I remember one of the characters in Zelazny's time travel book "Roadmarks" was always carrying a box of rifles in case he found the exit to Thermopylae where he intended to arm the Spartans. It's always been a theme. I'm more jazzed for the film knowing that VDH has given it a stamp of approval.

2 comments:

Nylarthotep said...

I heard about he movie at Crooked Timber with a typically liberal invective against Miller and Hanson.

http://crookedtimber.org/2006/10/05/when-boyhoods-fire-was-in-my-blood-i-read-of-ancient-freemen/

CT can be interesting at times but they are just the usual bore with this one. Just read the comments.

Granted said...

Damn, I guess, in addition to being overly emotional & penis-free, you need to have a gross misunderstanding of history to be a lib. For example, instead of seeing Thermopylae as the rear-guard action that bought Greece time to get it's army together, these guys saw "Well, but of course the REAL lesson of Thermopylae is something like: “No amount of heroic posturing can redeem tactical folly; don’t leave an unguarded pathway leading to the rear of your impregnable position.”

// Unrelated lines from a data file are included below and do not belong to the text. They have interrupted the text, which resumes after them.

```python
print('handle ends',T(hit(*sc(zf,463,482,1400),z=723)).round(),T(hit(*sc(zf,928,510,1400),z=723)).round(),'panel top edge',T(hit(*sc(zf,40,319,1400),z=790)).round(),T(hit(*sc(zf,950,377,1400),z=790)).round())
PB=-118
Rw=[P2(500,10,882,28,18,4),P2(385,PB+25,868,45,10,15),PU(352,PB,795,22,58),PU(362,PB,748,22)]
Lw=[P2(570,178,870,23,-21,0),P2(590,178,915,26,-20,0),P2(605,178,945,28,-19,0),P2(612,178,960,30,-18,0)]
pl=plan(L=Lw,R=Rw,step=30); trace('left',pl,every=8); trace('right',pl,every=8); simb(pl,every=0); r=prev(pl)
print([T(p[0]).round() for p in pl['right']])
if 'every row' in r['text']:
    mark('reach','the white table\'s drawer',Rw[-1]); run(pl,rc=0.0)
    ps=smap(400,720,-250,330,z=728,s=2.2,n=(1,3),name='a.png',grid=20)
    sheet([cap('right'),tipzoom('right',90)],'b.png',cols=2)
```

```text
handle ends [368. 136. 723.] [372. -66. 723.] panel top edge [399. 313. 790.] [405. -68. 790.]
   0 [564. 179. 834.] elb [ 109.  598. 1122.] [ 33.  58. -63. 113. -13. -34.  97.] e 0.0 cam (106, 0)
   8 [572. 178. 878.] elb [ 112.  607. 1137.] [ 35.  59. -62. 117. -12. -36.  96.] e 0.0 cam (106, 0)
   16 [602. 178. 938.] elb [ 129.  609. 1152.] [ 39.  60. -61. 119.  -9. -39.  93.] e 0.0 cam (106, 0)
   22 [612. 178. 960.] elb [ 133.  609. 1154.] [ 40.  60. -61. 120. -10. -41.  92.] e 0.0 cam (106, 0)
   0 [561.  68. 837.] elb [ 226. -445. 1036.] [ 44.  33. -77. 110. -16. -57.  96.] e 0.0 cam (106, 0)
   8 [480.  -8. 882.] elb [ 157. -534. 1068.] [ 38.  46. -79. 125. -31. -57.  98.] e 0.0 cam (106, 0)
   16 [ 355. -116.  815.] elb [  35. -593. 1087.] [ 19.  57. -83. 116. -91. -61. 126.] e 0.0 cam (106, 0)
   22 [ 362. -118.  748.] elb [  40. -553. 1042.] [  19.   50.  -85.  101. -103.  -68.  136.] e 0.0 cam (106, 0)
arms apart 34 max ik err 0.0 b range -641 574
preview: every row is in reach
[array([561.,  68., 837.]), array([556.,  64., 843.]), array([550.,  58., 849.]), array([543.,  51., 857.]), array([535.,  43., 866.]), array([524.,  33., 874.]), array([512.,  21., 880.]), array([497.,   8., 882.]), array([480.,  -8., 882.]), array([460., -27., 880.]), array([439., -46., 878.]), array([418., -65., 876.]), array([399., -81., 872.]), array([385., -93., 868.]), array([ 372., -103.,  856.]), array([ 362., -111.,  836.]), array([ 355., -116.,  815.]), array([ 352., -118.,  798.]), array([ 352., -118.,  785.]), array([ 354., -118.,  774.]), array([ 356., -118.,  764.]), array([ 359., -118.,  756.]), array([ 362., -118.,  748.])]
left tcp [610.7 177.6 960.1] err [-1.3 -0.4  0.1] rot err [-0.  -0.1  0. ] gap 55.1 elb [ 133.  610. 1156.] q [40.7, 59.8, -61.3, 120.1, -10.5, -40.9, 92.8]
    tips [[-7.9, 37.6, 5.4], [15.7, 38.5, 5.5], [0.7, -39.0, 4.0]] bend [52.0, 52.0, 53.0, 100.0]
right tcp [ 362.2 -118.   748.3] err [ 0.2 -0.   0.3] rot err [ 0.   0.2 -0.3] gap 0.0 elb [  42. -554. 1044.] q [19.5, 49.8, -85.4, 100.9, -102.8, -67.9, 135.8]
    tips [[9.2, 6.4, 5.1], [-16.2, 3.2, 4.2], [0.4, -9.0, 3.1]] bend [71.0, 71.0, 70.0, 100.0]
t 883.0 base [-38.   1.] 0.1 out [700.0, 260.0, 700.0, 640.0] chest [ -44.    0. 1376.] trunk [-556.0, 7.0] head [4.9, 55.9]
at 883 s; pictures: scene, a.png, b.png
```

The Spartans lost." Hmmm. Am I wrong or were several thousand Thespans sent to guard the pass, but ran when the Persians showed up? So, unguarded, heroic posturting, or a thought out sacrifice of a few warriors to buy time for the many, hence the heroic aspects of the battle. And the delay allowed the army to form & win the battle of Salamis, not to mention putting a bit of fear in the Persians.

The other part that all these geniuses (cough, cough) keep coming up with is, "Oh, the Greeks weren't free, they had slaves and an empire," completely unable to see that the foundations of what they consider their oh so enlightened point of view came out of Greek philosophies, not Persian ones.

And then the ass complaining about the movie "Zulu" clearly not realizing what a pathetic "victory" it was since an entire column had been wiped out the day before at Islandlwana.

Fuck nuts.

Except that guy near the end named "trueliberal" who sets everyone else right, not that they noticed. I have to say, I don't live on the same planet as these guys.